Personal information
- Born: 3 March 1951 (age 75)
- Original team: Port Melbourne (VFA)
- Height: 177 cm (5 ft 10 in)
- Weight: 78 kg (172 lb)

Playing career^{1}
- Years: Club / Games (Goals)
- 1968–1971: Port Melbourne / 63 (134)
- 1972–1977: South Melbourne / 121 (161)
- 1978–1982: Hawthorn / 081 (123)
- Total:  / 265 (418)
- ^{1} Playing statistics correct to the end of 1982.

= Norm Goss Jr. =

Australian rules footballer

Norman John Goss (born 3 March 1951) is a former Australian rules footballer who played with South Melbourne and Hawthorn in the Australian Football League (AFL).

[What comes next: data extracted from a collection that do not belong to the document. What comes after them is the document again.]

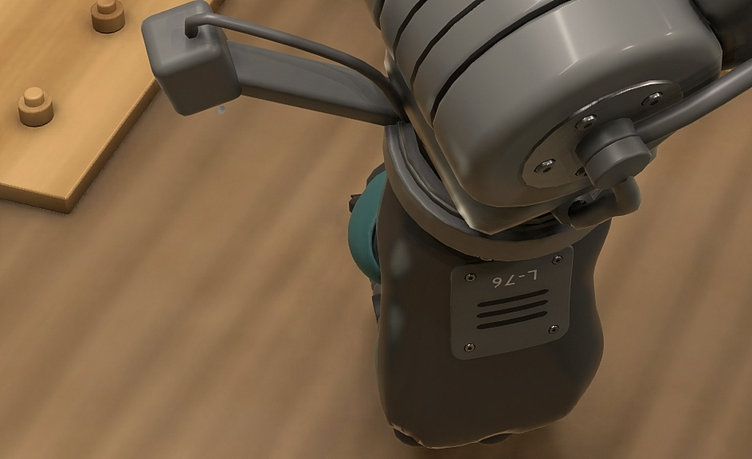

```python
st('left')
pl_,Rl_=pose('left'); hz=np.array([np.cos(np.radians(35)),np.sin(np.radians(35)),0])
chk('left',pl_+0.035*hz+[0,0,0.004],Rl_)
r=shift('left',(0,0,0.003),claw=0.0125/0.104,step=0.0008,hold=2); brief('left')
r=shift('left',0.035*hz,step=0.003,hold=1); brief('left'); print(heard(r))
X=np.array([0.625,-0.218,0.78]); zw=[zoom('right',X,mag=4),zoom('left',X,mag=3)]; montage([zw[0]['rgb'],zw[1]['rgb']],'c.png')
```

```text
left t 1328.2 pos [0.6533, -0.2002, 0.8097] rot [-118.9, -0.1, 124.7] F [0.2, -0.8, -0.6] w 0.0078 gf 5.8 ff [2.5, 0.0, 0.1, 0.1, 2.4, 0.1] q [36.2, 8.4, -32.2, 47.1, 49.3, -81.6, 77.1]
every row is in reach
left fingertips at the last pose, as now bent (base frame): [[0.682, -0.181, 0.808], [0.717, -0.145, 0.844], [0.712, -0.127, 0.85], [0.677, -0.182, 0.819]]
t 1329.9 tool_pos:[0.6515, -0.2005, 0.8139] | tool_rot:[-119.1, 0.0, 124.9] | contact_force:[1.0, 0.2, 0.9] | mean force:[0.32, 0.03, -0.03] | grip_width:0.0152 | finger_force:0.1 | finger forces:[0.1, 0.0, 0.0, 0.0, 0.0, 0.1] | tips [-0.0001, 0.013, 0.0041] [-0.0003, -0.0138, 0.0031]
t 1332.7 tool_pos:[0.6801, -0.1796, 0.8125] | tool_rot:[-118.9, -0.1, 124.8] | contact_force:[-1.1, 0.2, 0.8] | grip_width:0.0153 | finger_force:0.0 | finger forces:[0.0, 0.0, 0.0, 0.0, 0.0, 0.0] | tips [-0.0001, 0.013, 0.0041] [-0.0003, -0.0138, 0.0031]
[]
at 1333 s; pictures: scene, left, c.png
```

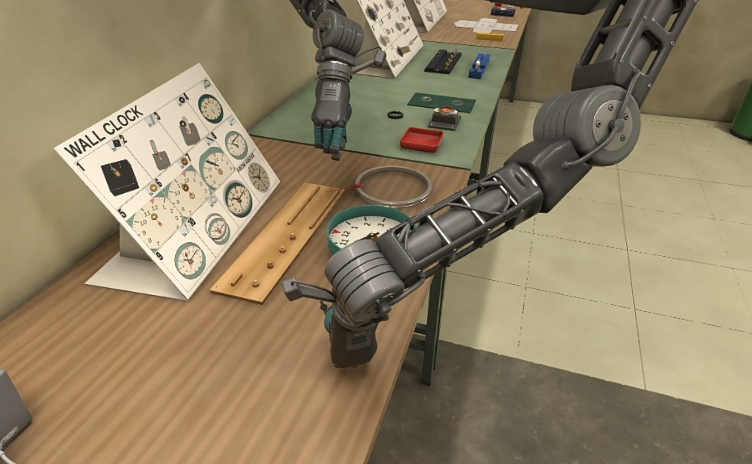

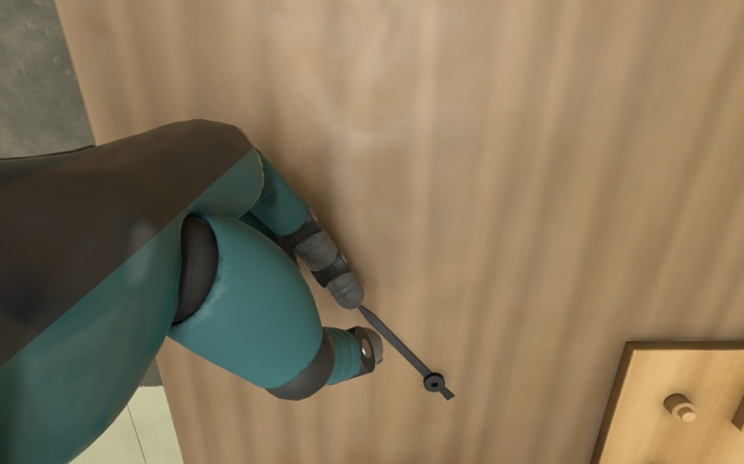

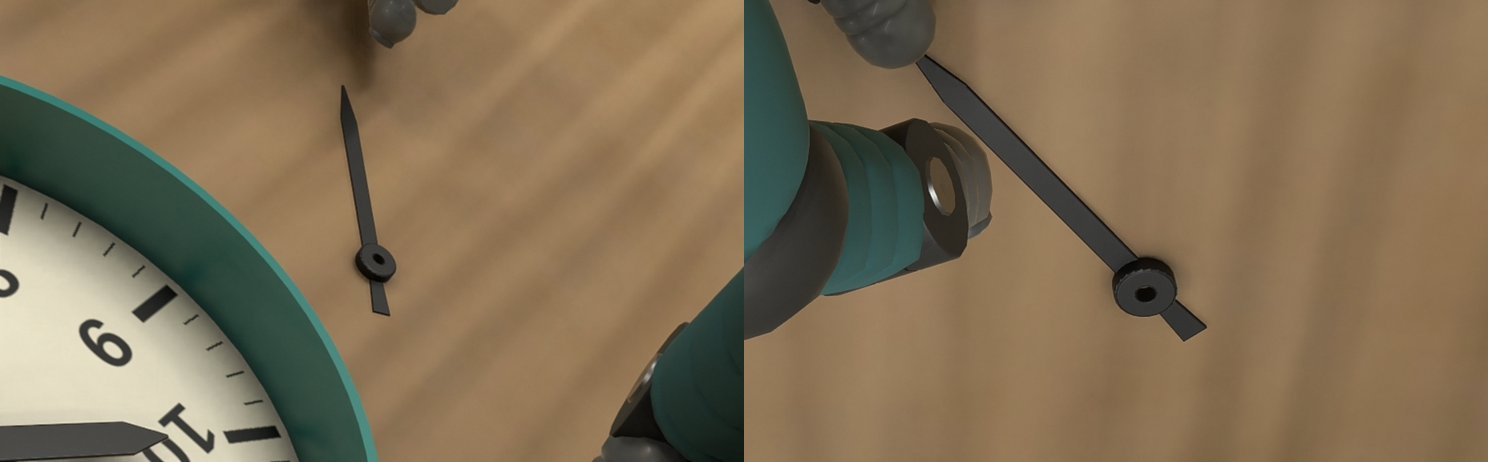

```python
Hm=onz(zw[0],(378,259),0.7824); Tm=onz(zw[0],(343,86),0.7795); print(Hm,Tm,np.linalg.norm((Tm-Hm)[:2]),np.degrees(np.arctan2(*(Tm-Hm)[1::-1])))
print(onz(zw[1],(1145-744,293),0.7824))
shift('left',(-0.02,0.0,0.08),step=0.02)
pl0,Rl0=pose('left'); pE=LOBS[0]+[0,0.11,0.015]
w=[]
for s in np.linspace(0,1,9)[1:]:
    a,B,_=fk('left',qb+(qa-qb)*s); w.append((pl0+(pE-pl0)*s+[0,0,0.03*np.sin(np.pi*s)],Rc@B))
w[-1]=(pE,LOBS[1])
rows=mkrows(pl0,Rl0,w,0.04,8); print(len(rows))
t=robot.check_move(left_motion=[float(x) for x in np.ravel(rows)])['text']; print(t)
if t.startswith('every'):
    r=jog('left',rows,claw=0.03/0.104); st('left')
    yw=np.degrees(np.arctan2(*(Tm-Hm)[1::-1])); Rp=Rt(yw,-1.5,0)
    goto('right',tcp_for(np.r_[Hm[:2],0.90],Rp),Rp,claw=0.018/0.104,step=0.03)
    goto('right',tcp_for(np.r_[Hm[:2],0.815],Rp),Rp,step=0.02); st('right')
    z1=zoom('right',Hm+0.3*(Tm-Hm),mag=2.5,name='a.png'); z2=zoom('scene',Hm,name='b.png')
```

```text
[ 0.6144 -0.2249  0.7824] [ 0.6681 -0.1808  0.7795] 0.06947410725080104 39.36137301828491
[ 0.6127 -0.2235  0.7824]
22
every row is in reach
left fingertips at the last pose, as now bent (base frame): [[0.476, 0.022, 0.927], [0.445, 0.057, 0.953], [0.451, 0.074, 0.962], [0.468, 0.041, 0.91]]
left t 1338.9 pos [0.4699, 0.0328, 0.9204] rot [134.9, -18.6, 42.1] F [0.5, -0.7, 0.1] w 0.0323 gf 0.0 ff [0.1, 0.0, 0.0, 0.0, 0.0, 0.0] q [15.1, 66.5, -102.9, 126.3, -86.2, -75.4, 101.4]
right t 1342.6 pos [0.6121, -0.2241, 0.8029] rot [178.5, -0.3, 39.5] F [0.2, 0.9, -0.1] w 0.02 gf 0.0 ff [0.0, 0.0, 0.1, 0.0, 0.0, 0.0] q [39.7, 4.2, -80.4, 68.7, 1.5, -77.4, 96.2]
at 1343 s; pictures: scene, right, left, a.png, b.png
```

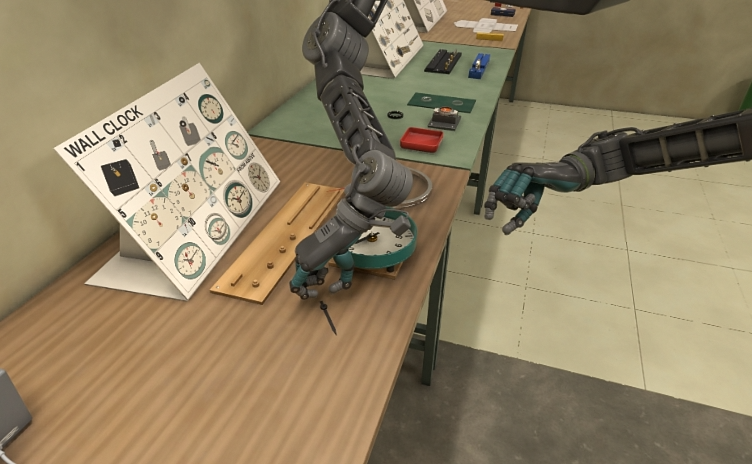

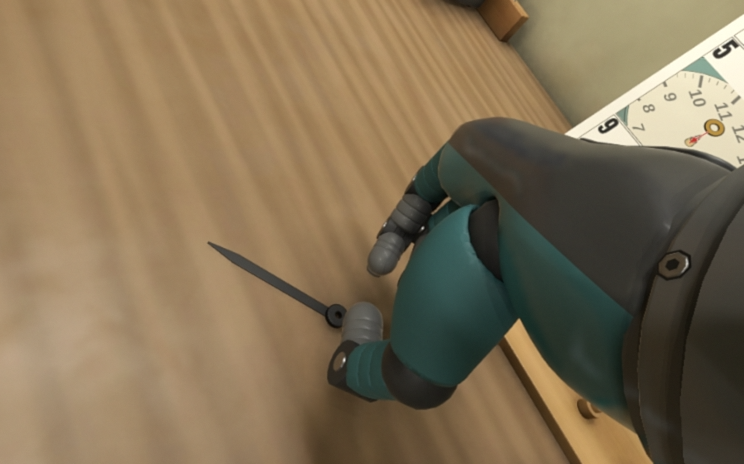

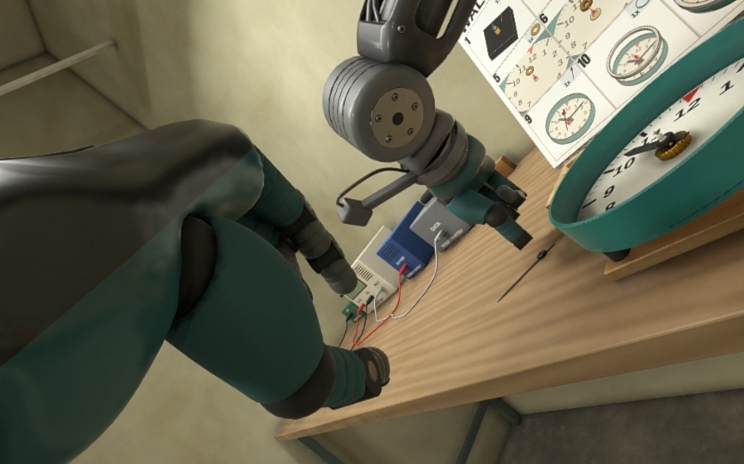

Goss was originally from Port Melbourne, the club that his father had played for. He was their best and fairest in back to back years, 1969 and 1970.

In 1972 Goss joined South Melbourne and in 1974 he won the Bob Skilton Medal for their best and fairest player and also topped their goalkicking for the year with 37 goals.

He moved to Hawthorn in 1978 and was a premiership player in his debut season.

In August 2003 he was selected in Port Melbourne's official 'Team of the Century'.
Norm was chairman of selectors for Allan Jeans at Hawthorn and Stan Alves at StKilda.